Building Python app to show my flights to family

I am a commercial airline pilot who is setting up a Raspberry Pi with a 10" monitor that will sit on the credenza that will display a live map of my flight so the family can see where I am at throughout the day. I am automating the backend with Python. I want the map to be fullscreen but without any ads. I’m having trouble understanding if I need to use the FlightAware API and if so, which API call specifically? If its “GET /flights/{id}/map” how do I show that in the Chrome browser? Thanks.

You can try using the flight map method to generate a static image of the flight.

However, if you need to customize the appearance more significantly than the capabilities of that method, you will probably want to do your own rendering of the raw flight data (lat, lon, origin, destination, waypoints, etc) on your own map.

I’m not sure what you mean by my own map? I like the idea but not sure what that entails.

John Vollmer

Rendering your own map will mean finding your own provider of map tiles (Google Maps, Bing Maps, OpenStreetmaps, etc) and then drawing the airports, aircraft, flight track using lat/lon positions, etc on top of it, plus any weather layers or other features. This path might be more complicated than you were envisioning.

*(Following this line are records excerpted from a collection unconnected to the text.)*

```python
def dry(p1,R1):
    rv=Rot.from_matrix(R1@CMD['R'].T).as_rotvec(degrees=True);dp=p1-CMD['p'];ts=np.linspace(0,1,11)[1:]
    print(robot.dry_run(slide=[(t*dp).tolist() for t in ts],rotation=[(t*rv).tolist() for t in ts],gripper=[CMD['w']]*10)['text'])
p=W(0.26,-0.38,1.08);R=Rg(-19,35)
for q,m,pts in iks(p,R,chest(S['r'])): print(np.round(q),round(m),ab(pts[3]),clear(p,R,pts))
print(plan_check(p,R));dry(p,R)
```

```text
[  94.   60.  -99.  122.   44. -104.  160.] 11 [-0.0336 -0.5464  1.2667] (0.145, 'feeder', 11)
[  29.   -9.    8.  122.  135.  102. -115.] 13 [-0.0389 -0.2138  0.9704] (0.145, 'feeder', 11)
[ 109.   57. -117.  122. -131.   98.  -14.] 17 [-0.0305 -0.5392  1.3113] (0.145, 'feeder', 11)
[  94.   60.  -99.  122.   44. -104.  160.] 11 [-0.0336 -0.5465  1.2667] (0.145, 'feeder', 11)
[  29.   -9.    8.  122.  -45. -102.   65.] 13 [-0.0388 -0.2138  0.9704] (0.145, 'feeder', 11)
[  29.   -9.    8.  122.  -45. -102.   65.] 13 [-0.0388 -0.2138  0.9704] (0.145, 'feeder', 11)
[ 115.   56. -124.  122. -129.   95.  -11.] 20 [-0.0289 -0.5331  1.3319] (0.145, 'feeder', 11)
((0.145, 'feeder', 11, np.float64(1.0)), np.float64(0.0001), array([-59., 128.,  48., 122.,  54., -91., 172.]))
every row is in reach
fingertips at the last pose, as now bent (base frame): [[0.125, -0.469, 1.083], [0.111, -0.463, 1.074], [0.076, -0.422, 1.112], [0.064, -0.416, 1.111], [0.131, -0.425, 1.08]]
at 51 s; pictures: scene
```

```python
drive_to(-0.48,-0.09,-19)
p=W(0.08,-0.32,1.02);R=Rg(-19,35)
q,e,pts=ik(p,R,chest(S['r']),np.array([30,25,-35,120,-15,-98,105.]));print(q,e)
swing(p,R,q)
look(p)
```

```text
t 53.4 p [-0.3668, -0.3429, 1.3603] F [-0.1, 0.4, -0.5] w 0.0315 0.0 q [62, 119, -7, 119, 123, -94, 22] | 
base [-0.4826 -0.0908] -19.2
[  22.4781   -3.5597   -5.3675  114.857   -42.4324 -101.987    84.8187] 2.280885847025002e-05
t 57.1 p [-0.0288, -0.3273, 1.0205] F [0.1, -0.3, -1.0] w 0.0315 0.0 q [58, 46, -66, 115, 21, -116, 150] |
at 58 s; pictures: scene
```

I assume the flight map method does not update the flights position dynamically? It’s just an image file in binary form?

Couldn’t my script just open a web browser in KIOSK mode (to display in full screen) and go to the url https://flightaware.com/live/flight/map/UAL52/history/20230609/2200Z/KIAD/LSZH thereby avoiding making any API calls?

Thanks.

Sure, if that website map URL meets your needs then that’s certainly an option. That page is ad-supported, unless you have an account at the appropriate paid level (Enterprise or higher, i believe) and your browser is logged in with that account.

Consider trying Flight Visualizer, which lets you “play back” your flight in Google Earth. It’s currently set up only to “re-enact” flights which have completed, but once support for Google Earth’s “Network Links” is added, viewers will be able to see a flight’s position - and the “views outside of the windows” - in near real-time within Google Earth.

Check out this demo of similar software for flight simulation which already includes this feature. In the demo, you see Google Earth tracking what’s going on in the simulated flight in the same way as described above.